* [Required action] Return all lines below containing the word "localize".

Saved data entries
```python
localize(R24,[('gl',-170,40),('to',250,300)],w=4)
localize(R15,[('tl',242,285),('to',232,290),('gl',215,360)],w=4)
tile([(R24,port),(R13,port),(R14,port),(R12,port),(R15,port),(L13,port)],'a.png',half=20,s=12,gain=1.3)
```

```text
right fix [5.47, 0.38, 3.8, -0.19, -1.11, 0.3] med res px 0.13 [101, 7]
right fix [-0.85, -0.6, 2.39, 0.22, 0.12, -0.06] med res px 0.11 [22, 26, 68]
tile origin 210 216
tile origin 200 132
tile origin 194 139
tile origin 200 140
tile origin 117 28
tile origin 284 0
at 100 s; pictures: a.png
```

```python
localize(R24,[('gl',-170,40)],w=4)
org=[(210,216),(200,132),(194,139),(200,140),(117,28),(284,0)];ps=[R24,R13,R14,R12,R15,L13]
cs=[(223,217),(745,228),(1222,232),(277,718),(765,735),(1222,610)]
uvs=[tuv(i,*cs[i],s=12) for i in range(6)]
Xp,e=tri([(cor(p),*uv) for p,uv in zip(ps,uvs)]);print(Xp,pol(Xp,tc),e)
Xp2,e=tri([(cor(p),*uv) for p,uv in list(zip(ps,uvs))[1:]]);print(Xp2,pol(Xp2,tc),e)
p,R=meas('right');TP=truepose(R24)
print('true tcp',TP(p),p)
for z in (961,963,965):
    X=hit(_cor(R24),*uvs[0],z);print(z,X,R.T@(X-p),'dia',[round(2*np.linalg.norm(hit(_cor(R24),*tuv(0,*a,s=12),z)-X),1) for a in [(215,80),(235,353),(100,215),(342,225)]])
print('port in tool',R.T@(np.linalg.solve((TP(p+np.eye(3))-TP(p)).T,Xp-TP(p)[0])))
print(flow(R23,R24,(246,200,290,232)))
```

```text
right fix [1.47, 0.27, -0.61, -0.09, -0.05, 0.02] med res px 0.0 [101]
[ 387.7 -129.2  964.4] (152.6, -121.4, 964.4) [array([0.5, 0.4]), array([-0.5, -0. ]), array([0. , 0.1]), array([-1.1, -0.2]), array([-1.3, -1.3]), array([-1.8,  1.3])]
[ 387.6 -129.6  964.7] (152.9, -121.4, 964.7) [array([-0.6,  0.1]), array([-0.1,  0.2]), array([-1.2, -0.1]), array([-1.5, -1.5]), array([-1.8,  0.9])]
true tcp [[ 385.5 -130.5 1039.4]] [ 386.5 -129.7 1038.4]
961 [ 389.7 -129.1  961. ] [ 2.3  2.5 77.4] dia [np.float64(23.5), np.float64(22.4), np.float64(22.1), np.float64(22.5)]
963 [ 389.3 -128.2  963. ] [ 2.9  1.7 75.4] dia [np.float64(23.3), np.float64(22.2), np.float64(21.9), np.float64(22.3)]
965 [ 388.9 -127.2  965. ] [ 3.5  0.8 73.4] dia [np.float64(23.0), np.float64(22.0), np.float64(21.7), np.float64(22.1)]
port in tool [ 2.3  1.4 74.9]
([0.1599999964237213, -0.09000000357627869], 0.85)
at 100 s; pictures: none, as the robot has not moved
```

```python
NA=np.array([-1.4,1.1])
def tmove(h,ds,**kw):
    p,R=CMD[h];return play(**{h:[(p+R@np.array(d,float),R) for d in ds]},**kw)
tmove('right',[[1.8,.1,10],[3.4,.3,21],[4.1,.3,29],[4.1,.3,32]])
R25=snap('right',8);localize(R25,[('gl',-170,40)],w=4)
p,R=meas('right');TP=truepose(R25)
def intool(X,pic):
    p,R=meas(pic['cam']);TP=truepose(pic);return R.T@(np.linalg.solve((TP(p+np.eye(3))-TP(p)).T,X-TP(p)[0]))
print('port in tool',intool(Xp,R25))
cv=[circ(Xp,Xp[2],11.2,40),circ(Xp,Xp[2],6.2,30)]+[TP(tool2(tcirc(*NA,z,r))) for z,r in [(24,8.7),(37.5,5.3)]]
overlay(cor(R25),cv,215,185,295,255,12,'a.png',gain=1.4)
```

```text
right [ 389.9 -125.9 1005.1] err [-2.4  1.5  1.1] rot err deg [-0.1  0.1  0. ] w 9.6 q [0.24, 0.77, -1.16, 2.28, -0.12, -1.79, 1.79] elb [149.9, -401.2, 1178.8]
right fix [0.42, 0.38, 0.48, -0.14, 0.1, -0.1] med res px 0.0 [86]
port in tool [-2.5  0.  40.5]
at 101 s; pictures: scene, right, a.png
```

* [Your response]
localize(R24,[('gl',-170,40),('to',250,300)],w=4)
localize(R15,[('tl',242,285),('to',232,290),('gl',215,360)],w=4)
localize(R24,[('gl',-170,40)],w=4)
R25=snap('right',8);localize(R25,[('gl',-170,40)],w=4)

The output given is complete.